As we reported in this week’s paper, Forest City returns to the big screen this week with the local opening of “Cleveland Versus Wall Street,” a kinda-documentary that serves as a dry run for the city of Cleveland’s lawsuit holding 21 big banks accountable for the foreclosure disaster.
The film, which started out as a straight documentary, morphed into a hybrid piece when Swiss director Jean-Stephane Bron realized he wouldn’t be able to make a movie work with the time frame. Below is a Q&A with Bron about how he jumped the usual genre hurtles to create a one of a kind film.
How did you become interested in doing a film on this situation?
I come from Switzerland, and as you know it’s a country for banks. So I started my research there. I did research over the years, trying to find a place and a story. By a place, I mean a setting that embodies the aspects I wanted to treat in the film, which is the weight of the economy against politics, against ideology. So I started my research in Switzerland and then I went to London, Washington, New York twice, etc. I met like 300 people from financial services, bankers, private bankers. I was pretty desperate because I was a little native that I could just open that door. Finally I read a small piece in the French newspaper saying that the city of Cleveland was trying to sue 21 banks, including Swiss banks. It created a kind of link. And that’s how I came here.

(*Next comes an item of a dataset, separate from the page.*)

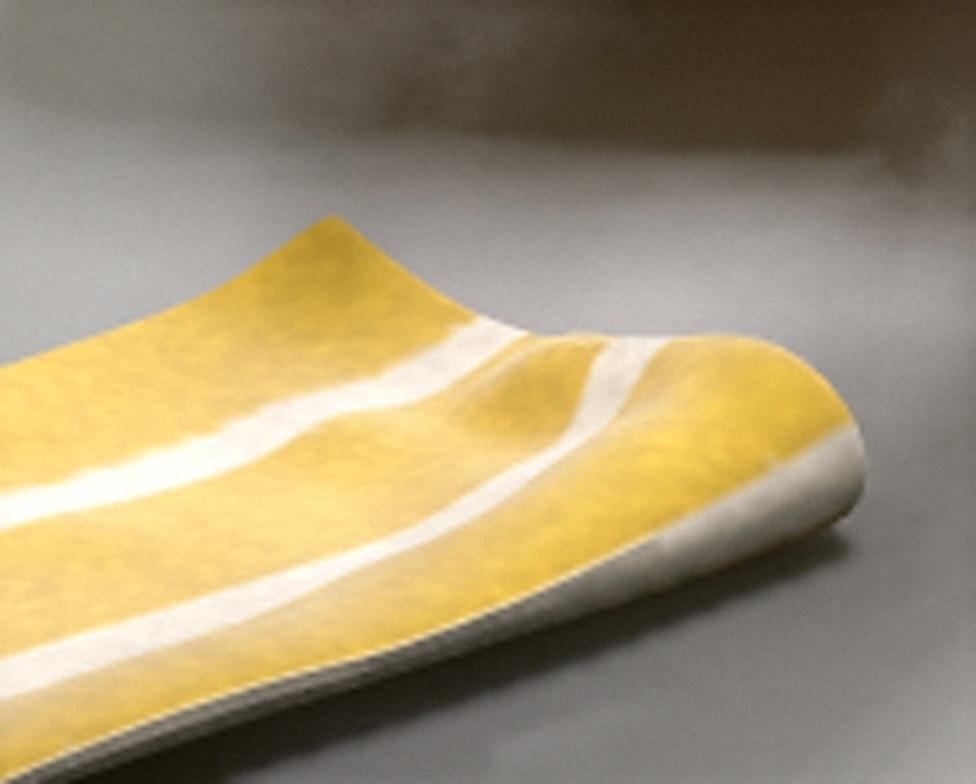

I had the idea to follow the case and follow the fight of the lawyers. After a few months I realized it probably wasn’t going to happen in the time frame I had, which was pretty wide. But not so wide. I had a year and half in front of me or two. But still, it wasn’t possible.
How did Cleveland match up to your expectations when you got here?

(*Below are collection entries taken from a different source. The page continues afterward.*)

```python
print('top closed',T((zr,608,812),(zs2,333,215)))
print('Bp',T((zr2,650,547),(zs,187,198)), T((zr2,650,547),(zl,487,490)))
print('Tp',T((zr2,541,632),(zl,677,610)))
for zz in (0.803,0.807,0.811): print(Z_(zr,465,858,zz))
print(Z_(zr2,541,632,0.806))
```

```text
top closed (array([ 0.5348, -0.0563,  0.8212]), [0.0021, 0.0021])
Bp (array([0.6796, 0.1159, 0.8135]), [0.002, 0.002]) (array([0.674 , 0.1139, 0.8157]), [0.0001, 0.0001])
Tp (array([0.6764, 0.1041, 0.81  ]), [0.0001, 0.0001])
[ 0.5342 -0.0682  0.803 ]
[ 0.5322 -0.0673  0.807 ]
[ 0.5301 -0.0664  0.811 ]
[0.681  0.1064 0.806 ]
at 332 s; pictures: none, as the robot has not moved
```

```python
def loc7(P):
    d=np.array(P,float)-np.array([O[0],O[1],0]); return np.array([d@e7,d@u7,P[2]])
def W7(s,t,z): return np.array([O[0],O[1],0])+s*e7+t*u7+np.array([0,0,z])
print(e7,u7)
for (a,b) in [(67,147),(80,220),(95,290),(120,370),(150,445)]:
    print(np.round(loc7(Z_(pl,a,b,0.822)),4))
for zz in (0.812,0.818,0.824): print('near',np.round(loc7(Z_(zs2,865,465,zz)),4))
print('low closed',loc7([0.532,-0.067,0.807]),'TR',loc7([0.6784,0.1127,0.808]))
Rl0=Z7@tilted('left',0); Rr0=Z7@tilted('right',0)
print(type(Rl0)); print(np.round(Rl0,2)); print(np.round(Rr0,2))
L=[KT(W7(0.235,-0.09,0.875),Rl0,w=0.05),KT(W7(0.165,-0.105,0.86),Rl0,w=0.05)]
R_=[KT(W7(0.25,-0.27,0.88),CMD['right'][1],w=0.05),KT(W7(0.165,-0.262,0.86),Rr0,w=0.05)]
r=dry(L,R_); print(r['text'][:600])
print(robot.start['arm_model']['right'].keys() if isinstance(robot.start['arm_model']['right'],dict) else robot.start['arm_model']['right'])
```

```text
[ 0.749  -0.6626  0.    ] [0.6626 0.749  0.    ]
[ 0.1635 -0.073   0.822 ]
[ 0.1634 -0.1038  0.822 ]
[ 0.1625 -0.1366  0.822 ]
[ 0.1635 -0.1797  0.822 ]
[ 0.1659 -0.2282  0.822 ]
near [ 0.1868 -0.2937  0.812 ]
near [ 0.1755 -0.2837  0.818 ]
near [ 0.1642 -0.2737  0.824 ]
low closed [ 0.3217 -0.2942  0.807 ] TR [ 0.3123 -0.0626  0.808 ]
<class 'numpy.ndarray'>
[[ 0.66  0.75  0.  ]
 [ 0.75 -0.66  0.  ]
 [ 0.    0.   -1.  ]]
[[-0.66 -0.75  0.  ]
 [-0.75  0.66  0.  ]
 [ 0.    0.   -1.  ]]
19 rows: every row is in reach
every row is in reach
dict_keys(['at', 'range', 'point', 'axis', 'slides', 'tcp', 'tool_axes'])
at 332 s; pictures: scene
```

Actually I had no expectations. I knew very few things about Cleveland. When you start a film like this, you better have no preconceptions about anything. You let yourself be surprised and be as open minded as possible. [You want to] start from reality, not meet reality with preconceptions.
When you confront reality and reality is not always playing the game you want, you find ideas. So when I got the idea to stage the trial, it was a big relief, because I thought at the time I was not just going to follow something happening, but I could control it, stage it, direct it, and it would be much more interesting that way. It also gave me an opportunity to have a look at what is documentary, how do you deal with reality, what is an “interview,” what is a “witness.” A trial is also a place where you tell stories. Something happened, and you try and figure out what happened. It gives you an opportunity to be very dialectical and show complexity. Then you have a jury — the audience, who has to make their own judgments. That’s why it’s also a setting for looking at what is subjectivity. It shows that it’s always a construction. When you film reality it isn’t truth, it’s a point a view.
In the end it seems like you’ve got a hybrid genre that blends fact and fiction.
Yeah. We are living in a time where fiction and documentary are closely linked together. I think the audience doesn’t see the gape as much as filmmakers or producers. It doesn’t mean that the mix is a good thing, its just that we are experiencing a time where the two notions are close. What’s happening on the internet, how people can film everything and put their lives in sotiees, etc. So narrative films are also drinking the water of documentary and found great inspirtation in reality. And I thought it was interesting to use the tool of fiction, like the trial movie, and put it into something real. It’s a strange feeling for the audience. I don’t know whether it works or not [laughs]. It seems to have worked for a few people. Film is the place of disbelief, you have to believe what you see, and then it becomes true. So at the beginning of Cleveland Versus Wall Street, we say it’s staged. But in the end, you have to believe in the situation. At the end of the film, when you have a verdict, you go slowly out of this fictional situation back to reality.
Are there films or directors that inspired you to take this innovative approach?
I admire a lot of Errol Morris. He’s not very well known by a large audience in the United States. He directed the Thin Blue Line and the Fog of War. And also Waltz with Bashir. It’s a very strange object; it’s hard to define what it is. But Cleveland Versus Wall is not really a character driven movie. As an audience you’re put in the place to understand something slowly. You have to discover something. It asks questions of the audience. I hope there are more questions than answers in the film [laugh].
How’d you get the witnesses to sign on?
I was very lucky. I was helped by so many people here in Cleveland. In six months we put everything together. The families and the brokers were by chance. I met people who knew people who knew people. Everybody at the beginning said “I’ve seen 24 journalists from all around the world, but they came for one or two days, and then they went back to report the sad situation in Cleveland.” When you come one, two, three times, you’ve shown that you want to do something different, maybe they don’t understand what you want. In the end it was pretty easy to find all these people.